By recognizing that your desire to experience these things is selfish and utterly and completely secondary to giving birth.

You know, I call epic screaming bullshit on that.

First of all, the desire to have children is selfish - nobody has a baby because they thing the world needs another human or because they know for sure the kid will be the next Mohandas Gandhi. So let’s just the archetype of selfless parenting out the window. People have children because it fulfils a personal need. The whole thing is selfish. And that is fine - it’s the way the world keeps ticking over.

Second of all, it is not all about the baby. While a healthy, happy baby is the outcome everybody wants, it’s not the only outcome of value. Women are not just delivery mechanisms for cute little humans; birth is an experience that is just as much the mother’s as it is the infants. It’s her body. It’s her work. It’s her experience. Her outcome has value, too.

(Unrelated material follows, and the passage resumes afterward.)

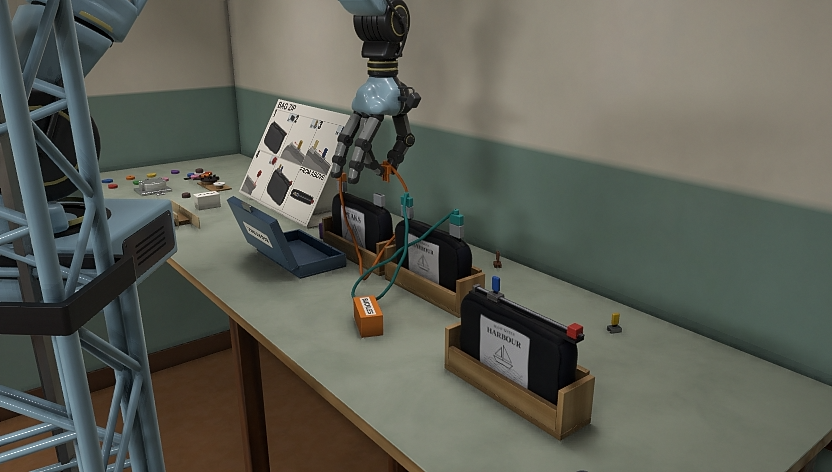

If you’ve ever read birth stories from women who had un-medicated vaginal births - you know, the dream birth - the aftermath for many, many of these women goes far beyond “and we got a healthy happy baby.” Women often speak of feeling incredibly empowered, of gaining new respect and awe for for their own body’s abilities, and even of regaining ownership of and belonging in their bodies if they’ve been a victim of sexual abuse or assault in the past.

It’s a pretty big, primal experience and to know you will not even have the opportunity to try for a natural birth is devastating to a lot of women. Telling women that it’s “all about the baby” diminishes their role and the value of their own experiences and really trivialises birth. It is not, in a word, helpful.

I am genuinely glad that c-sections worked out so well for so many people speaking in this thread. I do not think that experience is, however, universal. I know plenty of women who continue to be filled with regret about a missed experience even as their healthy happy kids run around them. One can be delighted with the outcome and still mourn the process - that’s entirely OK.

Anonymous, I think one thing you can do is go back to basics and ask yourself “If I had known before we conceived that this child would be born via c-section, would I have gone ahead and gotten pregnant?” Somehow, I think re-framing this as a choice you would still have made for yourself might be helpful.

Also, you might find it helpful in regaining some sense of control to make a c-section birth plan. You can talk to your OB and still cover many of the important parts, like who will cut the cord, making sure there is skin to skin contact (with you, or if you’re under general, your partner), if you want specific music played, etc. It can still be an experience you design, even if it isn’t the experience you dreamed of.

The internet can usually be trusted on to tear things down, and to an extent that is what was needed here. I do kind of agree with commenters like Maias that a natural birth is “another expectation like simultaneous orgasm which is nice if it happens but does not mean ‘you’re doing it wrong.’ (#)” That doesn’t make DarlingBri’s comment here any less spot on.

It’s easy to be dismissive of women who want to turn childbirth into something other than just removing a baby from the womb (Patton Oswalt does a good job of that here), but that is a really narrow and utilitarian way to look at birth. If sex can be more than just fertilizing an embryo then it’s hard to say that childbirth shouldn’t be especially wonderful.